Platão entendeu que “não era só no mundo sensível que o belo se impunha”. Surgindo daqui nova interrogação que João Bénard da Costa questionou - “haverá beleza noutro mundo para quem acredita nele? A bondade e verdade podem existir fora de um contexto sensível? Mas num mundo só belo ou só de bondade perdia-se o conceito de belo e de bondade”, acrescenta, pois considera que “a obra de arte é uma compensação a um terror que a vida inspira”, valores que “não existem fora do nosso mundo sensível”.
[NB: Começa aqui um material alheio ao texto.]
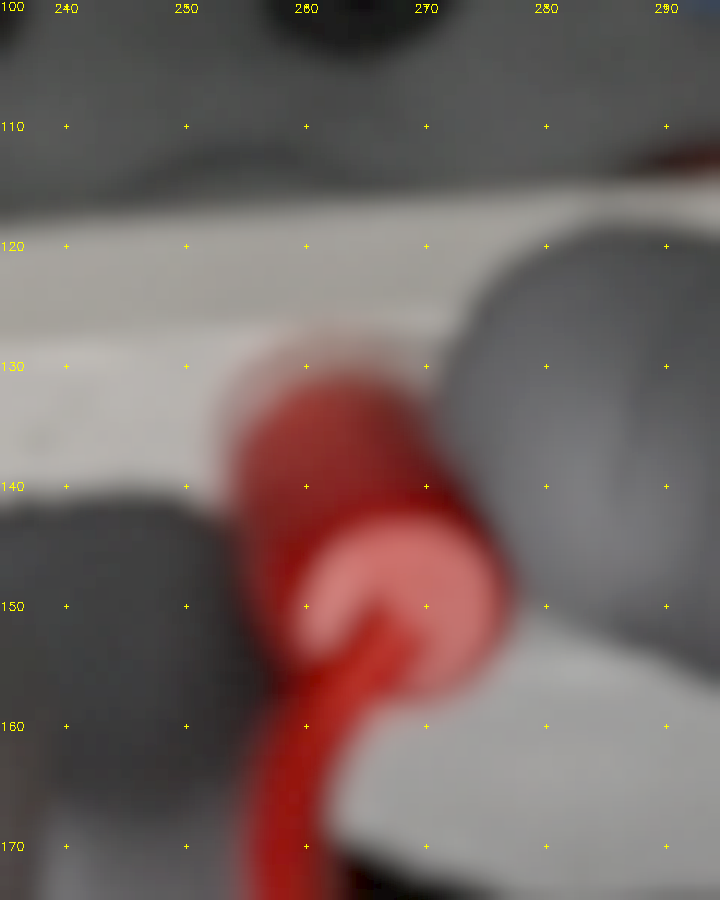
João Bénard da Costa recorda um quadro português, de autor que afirma desconhecer, que representa o momento em que Pilatos apresenta Cristo à multidão, eis o homem - Ecce Homo. “Não conheço outros, que representem a mesma cena onde Cristo tem os olhos fechados”, e explica que nesse moemnto da condenação, em que se cumpre o que estava destinado, “só há as trevas e a morte, e a beleza desaparece”. Por isso conclui que a beleza é uma afirmação da vida e “da nossa vida sensível, da nossa carnalidade e da nossa sensibilidade, algo que ultrapassa a nossa própria dimensão”.
No final, o Cardeal D. José Policarpo referir que a acção central da Igreja se podia resumir em dois verbos - convencer e atrair. “Convencer é o objectivo da palavra, atrair é inevitavelmente o efeito da beleza. A palavra convence, a beleza atrai”.
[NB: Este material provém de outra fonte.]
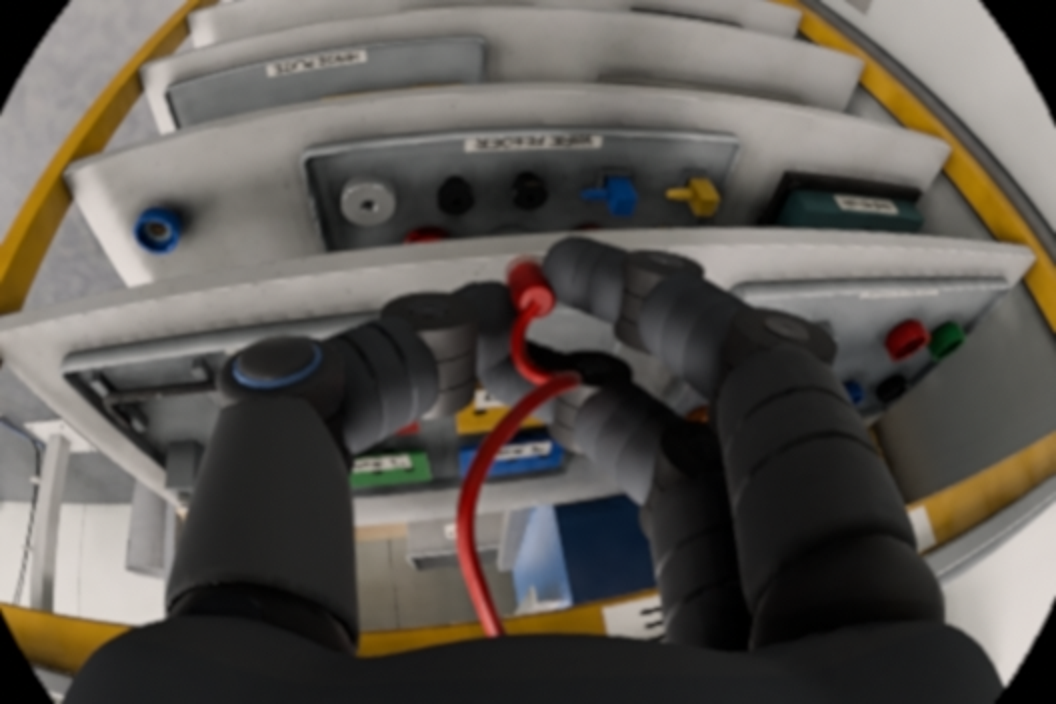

Discordando com João Bénard da Costa, acerca da ausência de expressões da beleza de Jesus Cristo, D. José Policarpo recordou algumas passagens “irresistivelmente atraentes”.
“Porque que é que os tempos são belos? Podíamos continuar a pergunta e chegar até à questão de porque é que a liturgia deve ser bela? porque é que esta noite foi bela? E porque é que a Igreja sempre não se limitou a tentar convencer, mas percebeu sempre que era preciso atrair e inevitavelmente põe a questão da beleza e da verdade”, considerou.
João Paulo II chamou “o esplendor da verdade” ao amor praticado pelos cristãos. A palavra e a beleza “são duas linguagens de abordagem do mistério, da revelação do mistério. A palavra revela, a beleza desvela”, afirmou o Cardeal patriarca, que considerou a beleza “uma experiência de eternidade e de divino”.